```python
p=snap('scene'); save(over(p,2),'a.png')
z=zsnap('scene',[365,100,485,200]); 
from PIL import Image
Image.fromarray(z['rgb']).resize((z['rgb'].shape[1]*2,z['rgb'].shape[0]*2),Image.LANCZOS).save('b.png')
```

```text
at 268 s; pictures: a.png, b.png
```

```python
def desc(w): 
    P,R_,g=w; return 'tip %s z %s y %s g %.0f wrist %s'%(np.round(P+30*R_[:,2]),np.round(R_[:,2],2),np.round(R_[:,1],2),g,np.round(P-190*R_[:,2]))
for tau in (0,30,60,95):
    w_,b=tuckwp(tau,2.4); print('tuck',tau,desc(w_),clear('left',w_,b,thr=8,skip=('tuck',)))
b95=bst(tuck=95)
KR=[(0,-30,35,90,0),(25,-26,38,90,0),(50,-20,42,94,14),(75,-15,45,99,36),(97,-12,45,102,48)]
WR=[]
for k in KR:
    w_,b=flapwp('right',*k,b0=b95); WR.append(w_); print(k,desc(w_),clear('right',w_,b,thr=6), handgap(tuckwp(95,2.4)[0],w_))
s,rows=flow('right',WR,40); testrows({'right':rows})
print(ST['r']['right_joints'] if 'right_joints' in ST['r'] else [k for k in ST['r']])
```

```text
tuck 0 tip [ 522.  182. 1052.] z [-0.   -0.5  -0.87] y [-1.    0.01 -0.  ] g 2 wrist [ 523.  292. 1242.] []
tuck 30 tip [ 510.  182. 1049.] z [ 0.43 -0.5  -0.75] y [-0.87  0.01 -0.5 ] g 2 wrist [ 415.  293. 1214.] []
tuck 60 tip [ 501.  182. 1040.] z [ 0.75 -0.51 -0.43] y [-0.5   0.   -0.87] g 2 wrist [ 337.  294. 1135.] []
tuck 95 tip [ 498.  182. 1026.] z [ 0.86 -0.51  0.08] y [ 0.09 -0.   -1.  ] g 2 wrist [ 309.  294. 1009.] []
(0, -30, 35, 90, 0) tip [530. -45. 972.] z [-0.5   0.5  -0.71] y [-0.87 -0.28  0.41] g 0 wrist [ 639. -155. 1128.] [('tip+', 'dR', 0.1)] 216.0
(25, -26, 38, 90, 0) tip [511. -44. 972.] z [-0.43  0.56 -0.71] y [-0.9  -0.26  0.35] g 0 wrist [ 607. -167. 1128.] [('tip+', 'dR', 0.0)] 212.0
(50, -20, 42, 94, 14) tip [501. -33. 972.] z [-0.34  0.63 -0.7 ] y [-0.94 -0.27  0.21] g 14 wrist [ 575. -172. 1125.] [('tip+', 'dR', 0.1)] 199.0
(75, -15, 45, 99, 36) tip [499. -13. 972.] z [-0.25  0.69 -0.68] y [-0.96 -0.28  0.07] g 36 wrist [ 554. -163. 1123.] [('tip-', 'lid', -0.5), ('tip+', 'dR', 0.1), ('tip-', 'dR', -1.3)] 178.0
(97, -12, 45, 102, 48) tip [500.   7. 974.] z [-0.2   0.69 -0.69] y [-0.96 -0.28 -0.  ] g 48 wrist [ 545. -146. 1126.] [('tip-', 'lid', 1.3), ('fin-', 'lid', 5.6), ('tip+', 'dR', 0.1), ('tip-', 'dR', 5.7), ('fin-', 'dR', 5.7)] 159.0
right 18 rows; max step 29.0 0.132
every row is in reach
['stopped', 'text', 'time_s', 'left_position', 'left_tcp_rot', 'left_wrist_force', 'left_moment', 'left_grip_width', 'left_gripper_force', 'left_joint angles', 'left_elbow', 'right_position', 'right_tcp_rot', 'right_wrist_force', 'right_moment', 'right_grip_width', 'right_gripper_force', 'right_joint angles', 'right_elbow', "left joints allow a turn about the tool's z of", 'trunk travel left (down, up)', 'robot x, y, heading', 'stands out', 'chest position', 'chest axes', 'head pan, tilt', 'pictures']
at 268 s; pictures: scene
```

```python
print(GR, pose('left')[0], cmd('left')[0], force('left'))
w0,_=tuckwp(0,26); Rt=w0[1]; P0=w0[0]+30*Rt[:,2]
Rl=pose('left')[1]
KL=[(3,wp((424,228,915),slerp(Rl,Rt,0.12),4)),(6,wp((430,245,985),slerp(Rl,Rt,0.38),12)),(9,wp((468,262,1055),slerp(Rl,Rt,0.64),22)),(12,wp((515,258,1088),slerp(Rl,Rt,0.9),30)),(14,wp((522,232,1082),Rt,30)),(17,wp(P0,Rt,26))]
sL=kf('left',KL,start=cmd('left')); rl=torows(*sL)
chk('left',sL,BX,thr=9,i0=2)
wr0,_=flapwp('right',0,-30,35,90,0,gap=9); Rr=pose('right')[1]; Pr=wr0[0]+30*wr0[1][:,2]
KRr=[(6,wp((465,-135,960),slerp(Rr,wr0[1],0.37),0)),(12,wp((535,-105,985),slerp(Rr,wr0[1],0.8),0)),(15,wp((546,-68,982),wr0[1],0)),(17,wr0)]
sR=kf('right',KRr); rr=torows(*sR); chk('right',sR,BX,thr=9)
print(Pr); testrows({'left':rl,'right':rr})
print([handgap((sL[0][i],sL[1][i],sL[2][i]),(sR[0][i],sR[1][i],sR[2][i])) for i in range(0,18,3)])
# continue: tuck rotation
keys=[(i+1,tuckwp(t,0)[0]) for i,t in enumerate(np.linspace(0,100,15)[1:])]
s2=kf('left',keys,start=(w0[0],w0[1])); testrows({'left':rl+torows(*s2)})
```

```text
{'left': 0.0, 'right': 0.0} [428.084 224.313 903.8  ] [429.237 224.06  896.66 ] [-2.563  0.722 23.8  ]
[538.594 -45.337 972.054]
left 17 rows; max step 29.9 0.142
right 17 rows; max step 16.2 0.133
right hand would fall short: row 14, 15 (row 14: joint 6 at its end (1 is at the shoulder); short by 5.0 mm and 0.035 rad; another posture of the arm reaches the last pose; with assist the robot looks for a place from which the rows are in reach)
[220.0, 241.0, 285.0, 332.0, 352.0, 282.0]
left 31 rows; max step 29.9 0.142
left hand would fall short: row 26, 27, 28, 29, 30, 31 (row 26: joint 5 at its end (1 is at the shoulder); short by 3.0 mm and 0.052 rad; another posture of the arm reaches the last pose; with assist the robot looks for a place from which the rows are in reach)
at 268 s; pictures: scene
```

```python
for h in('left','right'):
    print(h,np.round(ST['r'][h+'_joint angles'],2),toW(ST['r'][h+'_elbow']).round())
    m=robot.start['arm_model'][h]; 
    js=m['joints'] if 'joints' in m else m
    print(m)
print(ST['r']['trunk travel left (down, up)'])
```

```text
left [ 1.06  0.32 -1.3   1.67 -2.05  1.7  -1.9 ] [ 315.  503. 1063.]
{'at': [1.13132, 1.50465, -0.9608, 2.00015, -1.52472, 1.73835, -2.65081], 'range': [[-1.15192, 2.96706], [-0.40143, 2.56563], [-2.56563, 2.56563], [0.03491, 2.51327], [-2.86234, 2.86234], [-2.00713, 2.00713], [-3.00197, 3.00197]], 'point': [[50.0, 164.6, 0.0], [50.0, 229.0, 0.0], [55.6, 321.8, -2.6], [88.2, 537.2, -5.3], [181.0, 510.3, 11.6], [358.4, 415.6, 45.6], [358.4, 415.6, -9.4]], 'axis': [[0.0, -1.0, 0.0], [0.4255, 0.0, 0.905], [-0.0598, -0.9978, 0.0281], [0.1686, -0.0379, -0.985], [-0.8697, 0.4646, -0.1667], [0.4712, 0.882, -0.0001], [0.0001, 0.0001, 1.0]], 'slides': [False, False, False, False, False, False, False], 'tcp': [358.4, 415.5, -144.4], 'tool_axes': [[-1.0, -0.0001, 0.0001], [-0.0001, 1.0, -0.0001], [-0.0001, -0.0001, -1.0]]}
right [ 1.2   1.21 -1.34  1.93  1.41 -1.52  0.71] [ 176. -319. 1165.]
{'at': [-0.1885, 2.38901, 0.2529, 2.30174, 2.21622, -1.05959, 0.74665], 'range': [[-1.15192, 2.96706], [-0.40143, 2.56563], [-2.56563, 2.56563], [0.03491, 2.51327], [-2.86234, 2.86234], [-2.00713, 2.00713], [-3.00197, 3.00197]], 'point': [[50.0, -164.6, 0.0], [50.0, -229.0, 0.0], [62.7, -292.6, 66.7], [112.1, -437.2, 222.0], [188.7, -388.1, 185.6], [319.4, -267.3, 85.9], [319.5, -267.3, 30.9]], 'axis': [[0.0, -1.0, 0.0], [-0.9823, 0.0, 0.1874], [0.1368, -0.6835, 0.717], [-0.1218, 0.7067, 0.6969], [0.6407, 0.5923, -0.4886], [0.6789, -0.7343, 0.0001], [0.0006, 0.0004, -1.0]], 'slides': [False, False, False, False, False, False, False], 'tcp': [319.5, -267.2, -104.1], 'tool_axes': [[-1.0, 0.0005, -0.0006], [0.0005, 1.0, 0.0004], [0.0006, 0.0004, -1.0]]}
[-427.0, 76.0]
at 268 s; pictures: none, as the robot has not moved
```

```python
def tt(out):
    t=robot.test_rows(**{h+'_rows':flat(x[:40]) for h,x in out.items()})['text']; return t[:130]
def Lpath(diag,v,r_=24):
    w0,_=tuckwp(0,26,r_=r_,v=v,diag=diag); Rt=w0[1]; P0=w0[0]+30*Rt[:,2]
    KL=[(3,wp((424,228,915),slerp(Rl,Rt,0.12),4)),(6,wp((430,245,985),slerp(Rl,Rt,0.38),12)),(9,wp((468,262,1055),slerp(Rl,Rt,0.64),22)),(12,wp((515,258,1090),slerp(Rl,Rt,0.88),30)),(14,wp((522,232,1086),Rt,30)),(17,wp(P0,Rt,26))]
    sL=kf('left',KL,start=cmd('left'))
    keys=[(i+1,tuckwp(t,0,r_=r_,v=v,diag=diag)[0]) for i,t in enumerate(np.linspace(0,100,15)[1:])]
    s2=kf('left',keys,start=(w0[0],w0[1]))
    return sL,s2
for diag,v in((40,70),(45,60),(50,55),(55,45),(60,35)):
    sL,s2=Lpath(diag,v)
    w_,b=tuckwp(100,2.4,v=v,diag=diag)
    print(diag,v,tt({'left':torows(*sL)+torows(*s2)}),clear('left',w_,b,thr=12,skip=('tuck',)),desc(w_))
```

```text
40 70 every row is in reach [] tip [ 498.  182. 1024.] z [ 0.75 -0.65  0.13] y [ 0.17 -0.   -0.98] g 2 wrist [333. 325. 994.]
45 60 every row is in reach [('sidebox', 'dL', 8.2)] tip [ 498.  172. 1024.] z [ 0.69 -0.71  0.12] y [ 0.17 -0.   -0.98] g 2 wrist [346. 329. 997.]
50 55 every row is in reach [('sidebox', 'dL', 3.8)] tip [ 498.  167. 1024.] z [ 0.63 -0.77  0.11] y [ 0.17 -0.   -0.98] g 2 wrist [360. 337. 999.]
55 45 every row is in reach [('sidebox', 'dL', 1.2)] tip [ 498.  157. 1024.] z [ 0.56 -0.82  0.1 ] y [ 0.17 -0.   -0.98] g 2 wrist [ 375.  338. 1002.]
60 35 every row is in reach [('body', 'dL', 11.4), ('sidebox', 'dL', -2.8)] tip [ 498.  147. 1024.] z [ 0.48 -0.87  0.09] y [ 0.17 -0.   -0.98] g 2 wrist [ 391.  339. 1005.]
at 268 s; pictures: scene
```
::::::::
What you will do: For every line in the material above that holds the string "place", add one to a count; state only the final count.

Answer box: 2